Unable to suffer the other ma
n’s presence any longer, Laurent opened the car door and got out.
“Where’re you going?”
“I need some air.”
He walked to the edge of the bluffs. Behind him, he heard the other car door slam shut and the crunch of footsteps in the gravel. Instinctively, he stepped back from the edge as Grant approached.
“Look,” the Englishman said, “plan on crossing the border next Sunday. It’s quiet on Sundays, like you want. If you want to cross near Chefchaouen, fine, cross near Chefchaouen. We can work it out.” Grant stuffed his hands into his pockets, took them out, clasped them behind him. “You can drive down to Fez from there, spend the night.”
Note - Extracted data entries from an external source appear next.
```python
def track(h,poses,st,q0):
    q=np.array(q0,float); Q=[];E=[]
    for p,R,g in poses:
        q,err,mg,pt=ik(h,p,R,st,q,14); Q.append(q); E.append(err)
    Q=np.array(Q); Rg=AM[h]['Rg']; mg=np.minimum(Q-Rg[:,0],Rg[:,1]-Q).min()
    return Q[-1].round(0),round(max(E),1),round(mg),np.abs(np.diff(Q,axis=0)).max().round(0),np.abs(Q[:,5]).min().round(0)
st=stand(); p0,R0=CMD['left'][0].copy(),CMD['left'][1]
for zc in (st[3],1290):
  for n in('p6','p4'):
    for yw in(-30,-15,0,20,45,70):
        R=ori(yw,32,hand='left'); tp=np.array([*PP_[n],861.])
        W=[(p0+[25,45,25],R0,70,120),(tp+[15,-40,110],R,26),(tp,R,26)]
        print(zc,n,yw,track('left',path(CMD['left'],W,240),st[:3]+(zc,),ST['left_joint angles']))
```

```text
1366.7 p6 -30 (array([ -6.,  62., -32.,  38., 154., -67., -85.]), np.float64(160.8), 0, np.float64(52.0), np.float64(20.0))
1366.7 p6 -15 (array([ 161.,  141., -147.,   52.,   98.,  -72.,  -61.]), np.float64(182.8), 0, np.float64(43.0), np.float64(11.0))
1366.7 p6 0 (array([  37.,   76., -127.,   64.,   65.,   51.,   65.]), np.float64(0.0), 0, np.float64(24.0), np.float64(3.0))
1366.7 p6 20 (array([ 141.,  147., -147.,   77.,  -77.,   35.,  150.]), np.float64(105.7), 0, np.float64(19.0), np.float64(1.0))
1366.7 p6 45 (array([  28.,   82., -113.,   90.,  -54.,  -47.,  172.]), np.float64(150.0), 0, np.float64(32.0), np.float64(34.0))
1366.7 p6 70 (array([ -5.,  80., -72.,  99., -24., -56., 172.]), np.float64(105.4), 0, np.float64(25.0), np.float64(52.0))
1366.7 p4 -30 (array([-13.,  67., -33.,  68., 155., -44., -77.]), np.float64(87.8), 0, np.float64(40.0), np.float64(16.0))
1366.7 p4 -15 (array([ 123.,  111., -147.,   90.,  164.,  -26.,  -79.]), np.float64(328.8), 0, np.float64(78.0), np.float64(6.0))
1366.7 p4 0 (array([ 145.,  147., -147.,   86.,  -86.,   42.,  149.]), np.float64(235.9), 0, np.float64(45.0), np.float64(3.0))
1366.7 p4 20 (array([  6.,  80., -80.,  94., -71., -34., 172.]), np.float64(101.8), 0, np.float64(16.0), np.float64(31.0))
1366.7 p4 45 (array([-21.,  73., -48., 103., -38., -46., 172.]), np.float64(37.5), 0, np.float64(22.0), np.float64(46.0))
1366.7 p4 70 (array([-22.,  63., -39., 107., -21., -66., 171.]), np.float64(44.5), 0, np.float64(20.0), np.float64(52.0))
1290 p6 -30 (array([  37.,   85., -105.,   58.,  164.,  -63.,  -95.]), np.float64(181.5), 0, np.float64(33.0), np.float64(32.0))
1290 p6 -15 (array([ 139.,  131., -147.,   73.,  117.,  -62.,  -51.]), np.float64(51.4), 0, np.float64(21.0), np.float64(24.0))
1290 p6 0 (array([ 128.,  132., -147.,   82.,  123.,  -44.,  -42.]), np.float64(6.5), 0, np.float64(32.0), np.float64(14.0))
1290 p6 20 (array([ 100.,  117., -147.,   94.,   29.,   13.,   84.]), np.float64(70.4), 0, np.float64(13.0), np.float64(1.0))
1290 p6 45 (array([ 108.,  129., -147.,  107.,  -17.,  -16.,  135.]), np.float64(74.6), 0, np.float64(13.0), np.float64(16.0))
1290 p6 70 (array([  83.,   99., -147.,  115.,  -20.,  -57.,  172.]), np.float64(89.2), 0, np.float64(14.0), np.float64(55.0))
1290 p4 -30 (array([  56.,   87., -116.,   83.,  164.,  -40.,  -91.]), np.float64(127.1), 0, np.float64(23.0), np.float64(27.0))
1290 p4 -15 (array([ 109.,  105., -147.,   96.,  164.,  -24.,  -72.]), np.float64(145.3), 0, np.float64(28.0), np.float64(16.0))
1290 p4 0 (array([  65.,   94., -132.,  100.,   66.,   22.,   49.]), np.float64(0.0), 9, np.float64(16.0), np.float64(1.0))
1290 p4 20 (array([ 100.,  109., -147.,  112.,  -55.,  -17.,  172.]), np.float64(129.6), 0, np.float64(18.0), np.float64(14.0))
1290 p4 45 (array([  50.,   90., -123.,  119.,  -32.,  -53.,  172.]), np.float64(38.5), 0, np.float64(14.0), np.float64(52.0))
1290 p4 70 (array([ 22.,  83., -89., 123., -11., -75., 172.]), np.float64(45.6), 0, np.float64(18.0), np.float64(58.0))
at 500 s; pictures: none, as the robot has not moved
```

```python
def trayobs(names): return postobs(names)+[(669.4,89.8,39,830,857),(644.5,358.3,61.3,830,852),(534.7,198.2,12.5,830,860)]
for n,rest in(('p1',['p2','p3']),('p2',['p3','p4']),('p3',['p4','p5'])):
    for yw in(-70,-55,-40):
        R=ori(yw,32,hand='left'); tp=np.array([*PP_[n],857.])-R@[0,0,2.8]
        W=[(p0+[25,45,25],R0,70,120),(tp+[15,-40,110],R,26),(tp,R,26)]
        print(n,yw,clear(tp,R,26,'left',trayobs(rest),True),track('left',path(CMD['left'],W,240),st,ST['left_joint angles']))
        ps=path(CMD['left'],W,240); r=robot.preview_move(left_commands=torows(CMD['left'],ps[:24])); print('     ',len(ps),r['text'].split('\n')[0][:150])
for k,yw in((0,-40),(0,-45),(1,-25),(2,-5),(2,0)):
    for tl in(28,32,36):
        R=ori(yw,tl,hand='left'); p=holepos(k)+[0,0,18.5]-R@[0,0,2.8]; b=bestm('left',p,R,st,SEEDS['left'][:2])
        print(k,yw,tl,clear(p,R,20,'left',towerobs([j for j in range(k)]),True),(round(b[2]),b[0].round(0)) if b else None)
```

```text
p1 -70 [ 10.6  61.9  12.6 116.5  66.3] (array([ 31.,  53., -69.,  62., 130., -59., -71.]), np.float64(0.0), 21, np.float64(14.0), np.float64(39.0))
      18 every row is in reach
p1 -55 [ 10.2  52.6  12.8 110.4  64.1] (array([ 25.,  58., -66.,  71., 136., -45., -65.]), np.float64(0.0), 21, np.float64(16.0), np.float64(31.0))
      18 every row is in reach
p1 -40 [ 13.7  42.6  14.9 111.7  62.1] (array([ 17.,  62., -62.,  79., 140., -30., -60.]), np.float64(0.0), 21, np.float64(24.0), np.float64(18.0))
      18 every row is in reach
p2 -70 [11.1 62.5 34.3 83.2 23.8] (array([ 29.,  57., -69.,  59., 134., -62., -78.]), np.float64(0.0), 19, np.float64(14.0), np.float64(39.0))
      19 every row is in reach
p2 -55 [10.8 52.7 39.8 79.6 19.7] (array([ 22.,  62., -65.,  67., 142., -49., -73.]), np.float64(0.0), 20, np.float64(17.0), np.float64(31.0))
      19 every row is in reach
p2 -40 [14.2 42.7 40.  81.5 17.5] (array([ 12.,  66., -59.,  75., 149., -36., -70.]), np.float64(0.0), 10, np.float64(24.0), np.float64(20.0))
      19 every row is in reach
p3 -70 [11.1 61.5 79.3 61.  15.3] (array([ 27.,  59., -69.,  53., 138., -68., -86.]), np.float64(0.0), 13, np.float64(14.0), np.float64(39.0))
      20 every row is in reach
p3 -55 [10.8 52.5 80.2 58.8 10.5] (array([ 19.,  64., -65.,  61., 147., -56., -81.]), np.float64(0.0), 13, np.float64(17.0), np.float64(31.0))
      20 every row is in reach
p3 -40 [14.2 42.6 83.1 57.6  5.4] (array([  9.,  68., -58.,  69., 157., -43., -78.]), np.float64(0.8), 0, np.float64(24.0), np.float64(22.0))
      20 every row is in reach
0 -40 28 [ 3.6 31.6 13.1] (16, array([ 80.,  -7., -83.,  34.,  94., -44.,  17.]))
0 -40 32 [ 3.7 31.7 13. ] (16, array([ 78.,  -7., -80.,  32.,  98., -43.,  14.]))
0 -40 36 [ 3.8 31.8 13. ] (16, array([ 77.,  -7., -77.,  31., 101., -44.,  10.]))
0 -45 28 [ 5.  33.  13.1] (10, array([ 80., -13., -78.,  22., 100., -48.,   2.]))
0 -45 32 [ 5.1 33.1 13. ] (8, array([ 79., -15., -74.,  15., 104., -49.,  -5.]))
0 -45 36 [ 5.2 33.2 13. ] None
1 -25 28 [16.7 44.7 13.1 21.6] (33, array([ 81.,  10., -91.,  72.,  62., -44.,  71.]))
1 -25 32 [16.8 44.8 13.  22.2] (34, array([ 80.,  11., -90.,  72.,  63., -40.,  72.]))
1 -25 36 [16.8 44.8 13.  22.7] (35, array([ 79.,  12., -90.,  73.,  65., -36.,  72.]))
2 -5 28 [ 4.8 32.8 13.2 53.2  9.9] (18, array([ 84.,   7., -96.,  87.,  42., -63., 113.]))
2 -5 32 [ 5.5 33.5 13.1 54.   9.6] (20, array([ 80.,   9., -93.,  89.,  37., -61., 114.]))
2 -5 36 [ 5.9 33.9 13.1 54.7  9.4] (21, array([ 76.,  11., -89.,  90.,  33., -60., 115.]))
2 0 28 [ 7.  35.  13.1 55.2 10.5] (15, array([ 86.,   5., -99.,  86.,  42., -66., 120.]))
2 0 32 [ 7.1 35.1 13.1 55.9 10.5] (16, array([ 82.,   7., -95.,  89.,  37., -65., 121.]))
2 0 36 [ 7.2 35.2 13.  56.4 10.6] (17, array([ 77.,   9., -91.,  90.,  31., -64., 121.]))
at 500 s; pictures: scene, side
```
“Fez? I thought it would be Rabat.”
“Where you can find someone at the consulate to help you get to London or Dakar or fuck-all and leave us—me—holding a bag full of shit? Not a chance.”
“And they’ll deliver the currency there, to Fez?”
“We have a friend. He can persuade them to change venues.”
“If you have someone down there I don’t have to try to identify the others after all?”
“Who said we wanted you to identify them?”
“You did.”
“Well, not anymore.”
An indefinable sense of something going wrong nagged at Laurent. “All right, so we get stopped at the border on our way back from Fez. We’re all arrested, but then I’m let free out the back door.”
“That’s right.”
“That’s it?”
“What the hell more do you want?”
“Nothing more we need to discuss, to plan?”
“It’s not complicated. Not your part, anyway. Just do like I tell you. We’ll take care of the rest.”
“Why not just arrest everyone in Fez when they give us the cash?”
Grant turned on Laurent. “Because this is the way we do it, that’s why. If you haven’t got the balls for it, you can walk away now and spend the rest of the war in Tangier picking your toes. Hell, spend the rest of your life here. I don’t give a flying fuck.”